There are a few different treatment options that can be used for hyperhidrosis. Antiperspirants such as deodorant can be used as first-line treatment. It is affordable and helps your body to reduce the amount of sweat produced. Iontophoresis is another treatment option that may be used on the hands or feet. It is a machine that uses electric current to slow down the sweat glands temporarily. It is usually a 20 to 40 minutes treatment session and most patients require 6 to 10 treatments in order to shut down the sweat glands. Botulinum toxin injections are another form of treatment primarily to treat sweating in areas of the underarms. This is FDA approved treatment that temporarily blocks the chemical in the body from stimulating the sweat glands.
Another FDA approved treatment is the used of prescription cloth wipes which contain an ingredient called glypyrronium tosylate which can reduce underarm sweating. The brand name of this treatment is Qbrexza and it can be used in patients as young as 9 years old. It is a topical that is applied once daily. Many people might only need one cloth for both underarms that lasts them the whole day. Qbrexza is in a medication class called anticholinergics. Anticholinergics might cause side effects of experiencing dry mouth, dry skin, and other effects therefore when using Qbrexza, one must be careful with the use of other medications that are anticholinergics as well.

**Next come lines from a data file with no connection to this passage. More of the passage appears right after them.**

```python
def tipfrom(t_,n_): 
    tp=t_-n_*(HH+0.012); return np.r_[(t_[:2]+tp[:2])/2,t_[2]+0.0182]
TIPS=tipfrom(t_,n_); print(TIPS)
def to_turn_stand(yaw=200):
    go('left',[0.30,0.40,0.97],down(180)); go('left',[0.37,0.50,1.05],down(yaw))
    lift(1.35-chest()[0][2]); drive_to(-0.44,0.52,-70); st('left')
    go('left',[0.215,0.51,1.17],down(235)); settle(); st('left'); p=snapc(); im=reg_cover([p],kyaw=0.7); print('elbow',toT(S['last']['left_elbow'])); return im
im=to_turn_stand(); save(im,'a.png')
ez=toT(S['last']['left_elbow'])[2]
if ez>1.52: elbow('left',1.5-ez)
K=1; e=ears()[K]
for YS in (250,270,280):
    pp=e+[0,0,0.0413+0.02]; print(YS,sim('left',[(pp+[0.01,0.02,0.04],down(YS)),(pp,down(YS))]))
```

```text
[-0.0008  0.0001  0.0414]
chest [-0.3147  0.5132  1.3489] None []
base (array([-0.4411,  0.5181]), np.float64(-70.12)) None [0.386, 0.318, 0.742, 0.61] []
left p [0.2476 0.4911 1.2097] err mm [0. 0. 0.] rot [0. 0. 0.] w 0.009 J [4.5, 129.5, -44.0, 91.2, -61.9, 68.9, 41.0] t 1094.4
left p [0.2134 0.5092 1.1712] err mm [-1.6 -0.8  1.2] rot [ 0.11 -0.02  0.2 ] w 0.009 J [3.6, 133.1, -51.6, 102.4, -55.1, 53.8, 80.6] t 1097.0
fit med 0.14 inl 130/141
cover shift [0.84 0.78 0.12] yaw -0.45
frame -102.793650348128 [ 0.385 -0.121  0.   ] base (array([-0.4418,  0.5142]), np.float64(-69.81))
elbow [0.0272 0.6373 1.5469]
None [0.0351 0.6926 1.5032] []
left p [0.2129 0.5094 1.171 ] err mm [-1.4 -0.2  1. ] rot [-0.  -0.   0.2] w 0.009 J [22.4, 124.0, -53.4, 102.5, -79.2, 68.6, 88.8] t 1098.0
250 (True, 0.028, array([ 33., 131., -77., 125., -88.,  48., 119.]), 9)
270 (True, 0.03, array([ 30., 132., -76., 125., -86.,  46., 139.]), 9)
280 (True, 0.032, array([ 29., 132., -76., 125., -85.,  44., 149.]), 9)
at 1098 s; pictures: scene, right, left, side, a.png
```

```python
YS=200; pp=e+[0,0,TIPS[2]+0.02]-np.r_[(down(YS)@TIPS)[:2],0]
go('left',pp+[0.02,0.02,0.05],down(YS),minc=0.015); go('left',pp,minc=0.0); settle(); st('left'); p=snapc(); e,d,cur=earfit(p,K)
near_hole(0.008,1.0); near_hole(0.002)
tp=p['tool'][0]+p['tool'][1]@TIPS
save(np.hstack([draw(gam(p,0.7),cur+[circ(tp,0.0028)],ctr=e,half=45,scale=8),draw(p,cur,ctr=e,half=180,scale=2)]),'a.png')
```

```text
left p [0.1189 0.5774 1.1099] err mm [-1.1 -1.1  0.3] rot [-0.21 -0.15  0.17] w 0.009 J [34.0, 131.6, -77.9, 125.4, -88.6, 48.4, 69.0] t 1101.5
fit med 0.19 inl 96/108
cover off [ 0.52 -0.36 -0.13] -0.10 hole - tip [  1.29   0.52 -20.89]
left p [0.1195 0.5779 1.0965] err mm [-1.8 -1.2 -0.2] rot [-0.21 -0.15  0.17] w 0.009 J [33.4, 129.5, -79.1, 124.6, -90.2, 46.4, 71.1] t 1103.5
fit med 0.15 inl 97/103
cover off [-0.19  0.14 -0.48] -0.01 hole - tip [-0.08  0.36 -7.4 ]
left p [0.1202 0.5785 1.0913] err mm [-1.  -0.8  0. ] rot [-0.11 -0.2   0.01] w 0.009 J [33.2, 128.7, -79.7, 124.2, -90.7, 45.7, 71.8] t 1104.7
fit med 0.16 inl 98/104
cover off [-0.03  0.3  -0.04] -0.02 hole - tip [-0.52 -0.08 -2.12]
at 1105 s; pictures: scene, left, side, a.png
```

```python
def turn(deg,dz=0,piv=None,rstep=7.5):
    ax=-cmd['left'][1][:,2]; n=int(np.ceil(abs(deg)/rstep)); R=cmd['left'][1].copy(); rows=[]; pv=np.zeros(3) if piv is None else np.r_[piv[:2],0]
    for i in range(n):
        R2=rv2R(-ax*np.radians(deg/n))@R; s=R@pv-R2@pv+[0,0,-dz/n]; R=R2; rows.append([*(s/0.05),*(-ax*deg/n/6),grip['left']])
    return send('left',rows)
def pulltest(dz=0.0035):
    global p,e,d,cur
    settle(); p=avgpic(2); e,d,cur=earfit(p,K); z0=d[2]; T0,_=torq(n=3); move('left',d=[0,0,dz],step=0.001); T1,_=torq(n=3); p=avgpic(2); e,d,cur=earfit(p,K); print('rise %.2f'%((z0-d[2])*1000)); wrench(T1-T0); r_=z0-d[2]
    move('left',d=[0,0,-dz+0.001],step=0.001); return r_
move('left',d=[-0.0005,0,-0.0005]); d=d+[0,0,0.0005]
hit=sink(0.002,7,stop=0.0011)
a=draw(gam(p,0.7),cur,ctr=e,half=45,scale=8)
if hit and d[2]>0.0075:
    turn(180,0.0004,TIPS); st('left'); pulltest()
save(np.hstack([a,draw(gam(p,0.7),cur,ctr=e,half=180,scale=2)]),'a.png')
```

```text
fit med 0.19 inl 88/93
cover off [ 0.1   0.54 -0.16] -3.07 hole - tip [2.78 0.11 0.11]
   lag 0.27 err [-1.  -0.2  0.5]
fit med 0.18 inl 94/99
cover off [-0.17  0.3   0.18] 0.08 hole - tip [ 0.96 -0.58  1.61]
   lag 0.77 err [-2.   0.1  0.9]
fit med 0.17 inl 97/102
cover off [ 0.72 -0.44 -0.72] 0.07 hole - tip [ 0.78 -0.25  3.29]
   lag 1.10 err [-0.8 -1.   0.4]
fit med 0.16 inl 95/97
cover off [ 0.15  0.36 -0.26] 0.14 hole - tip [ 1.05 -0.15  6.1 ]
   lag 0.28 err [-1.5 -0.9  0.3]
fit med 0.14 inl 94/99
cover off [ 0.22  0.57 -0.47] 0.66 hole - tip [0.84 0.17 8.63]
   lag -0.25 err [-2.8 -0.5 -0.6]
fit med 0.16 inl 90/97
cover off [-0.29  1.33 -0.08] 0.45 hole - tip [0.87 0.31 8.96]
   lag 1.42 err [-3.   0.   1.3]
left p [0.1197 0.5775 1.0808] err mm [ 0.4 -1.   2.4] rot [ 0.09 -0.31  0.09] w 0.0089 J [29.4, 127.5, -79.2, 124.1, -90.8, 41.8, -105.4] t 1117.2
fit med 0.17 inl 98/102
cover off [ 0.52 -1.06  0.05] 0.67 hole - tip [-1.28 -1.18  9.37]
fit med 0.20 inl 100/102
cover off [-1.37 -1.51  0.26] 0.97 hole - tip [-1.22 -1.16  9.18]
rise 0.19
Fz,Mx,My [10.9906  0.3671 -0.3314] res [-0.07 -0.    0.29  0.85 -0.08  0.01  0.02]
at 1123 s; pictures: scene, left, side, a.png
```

Anticholinergic medications are also available to be taken by mouth that are off-label use for the treatment of hyperhidrosis. The oral medications include oxybutynin, glycopyrrolate, and others. There are other treatment options as well such as surgery and a new treatment approved by the FDA which destroys the sweat glands. Treatment options and effectiveness are different and are individualized based on the patient. It is important to speak with a dermatologist for the best treatment possible.
“Hyperhidrosis: Overview.” American Academy of Dermatology, www.aad.org/public/diseases/a-z/hyperhidrosis-overview.
“Oral Medication.” The Hyperhidrosis Center at Thoracic Group, www.sweathelpnj.com/treatments/oral-medications/.